Çalışmamızın konusu anapara ipoteğinin hangi alacaklar açısından güvence teşkil ettiği konusuna açıklık getirmek ve yeri geldiğince üst sınır ipoteğinde ki duruma da kısaca göndermeler yapmaktır. Zira anapara ipoteğinin ve kapsamının tam manasıyla idrak edilebilmesi, onun alternatifi olan üst sınır ipoteğinin de teminat kapsamını bilmek ve yeri geldikçe karşılaştırmalarını yapabilmek yolundan geçer. İpotek türlerinin kapsamının önemi ayrıca lex commisaria yasağı ile de ilişkilidir, daha doğru ifadeyle, kapsam bakımından ipotek türleri bu yasağın devamında ortaya çıkan usullerdir. Şöyle ki; borçlunun borç muaccel olmadan, borcunu vadesinde yerine getirmediğinde alacaklının rehinli malın mülkiyetini hak kazanacağına dair taahhütlerini içeren sözleşmeler geçersizdir (Lex Commissoria yasağı)1. Bu yasak yoluyla zor durumda olan borçlunun krediye ihtiyaç duyduğu bir dönemde veya borcu üstlenmeye itecek bunalımların ve sıkıntıların arttığı bir zamanda onu gabine düşmekten korumaktır2. Ancak borç muaccel olduktan sonra bu amaçla bir sözleşme yapmak mümkündür. O halde lex commissoria yasağı ile teminat konusu taşınmaz gerekli şartlar vücud bulduktan sonra paraya çevrilecek ve şüphesiz bir nizam uyarınca dağıtılacak, alacaklılar tatmin edilecektir. Bu nizamın içinde ipotek türlerinin kapsamı önemli bir yer tutmaktadır. Denilebilir ki sadece borçlu (ve malik) ile alacaklı arasındaki ilişkiyi değil, varsa birden fazla alacaklı arasındaki ilişkiyi de kontrol eden bir konudur. Örneğin;

Medeni Kanun md. 874: “(1) Rehinli taşınmazın satış bedeli, alacaklılar arasında sıralarına göre dağıtılır. / (2) Aynı sırada olan alacaklılar arasında o sıraya düşen satış bedeli alacakları oranında dağıtılır.”

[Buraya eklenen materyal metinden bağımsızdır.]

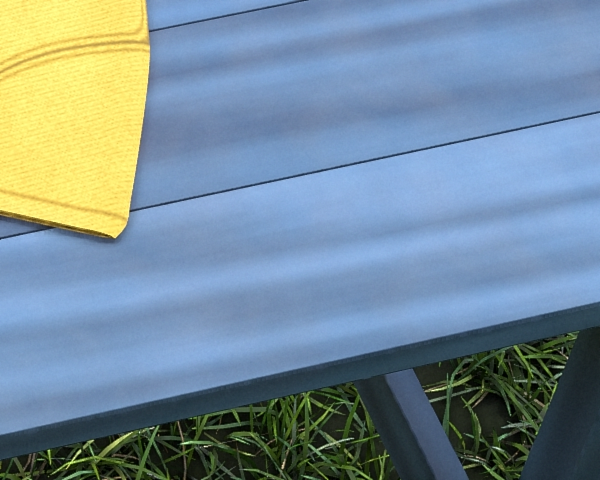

Kanun hükmünde birden fazla alacaklının aralarında bir sıra düzen belirlenmiştir. Ancak dikkat edilmesi gereken husus alacaklıların alacak miktarından anlaşılması gerekenin ne olacağıdır: Yani oranlamaya tabi tutulacak miktar. Somut örnek üzerinde düşünülecek olursa; birinci sırada yer alan A ve B alacaklıları, 100.000 TL’ye satılan taşınmaz üzerinde ipotek hakkına sahiptirler. A 80.000 TL alacağı için 40.000 TL anapara ipoteği kurdurmuş, B ise 100.000 TL alacağı için 80.000 TL üst sınır ipoteği kurdurmuştur. Bu durumda 100.000 TL’ye satılan taşınmaz için aynı sırada bulanan ipotek alacaklıları A ve B’nin birlikte tatmin edilmeleri mümkün değildir. Oran üzerinden tatmin edilebilecekleri meblağlar yani satıştan paylarına düşen meblağlar hesaplanacaktır. Bu oranın bulunmasında acaba A ve B’nin asıl alacak miktarları mı kullanılacak, yoksa teminatın kapsamına giren alacak miktarları mı kullanılacaktır. Teminatın kapsamına girebilecek miktarlar üzerinden oranın hesaplanması gereği tartışmasızdır ve belirlilik prensibinin bir gereğidir.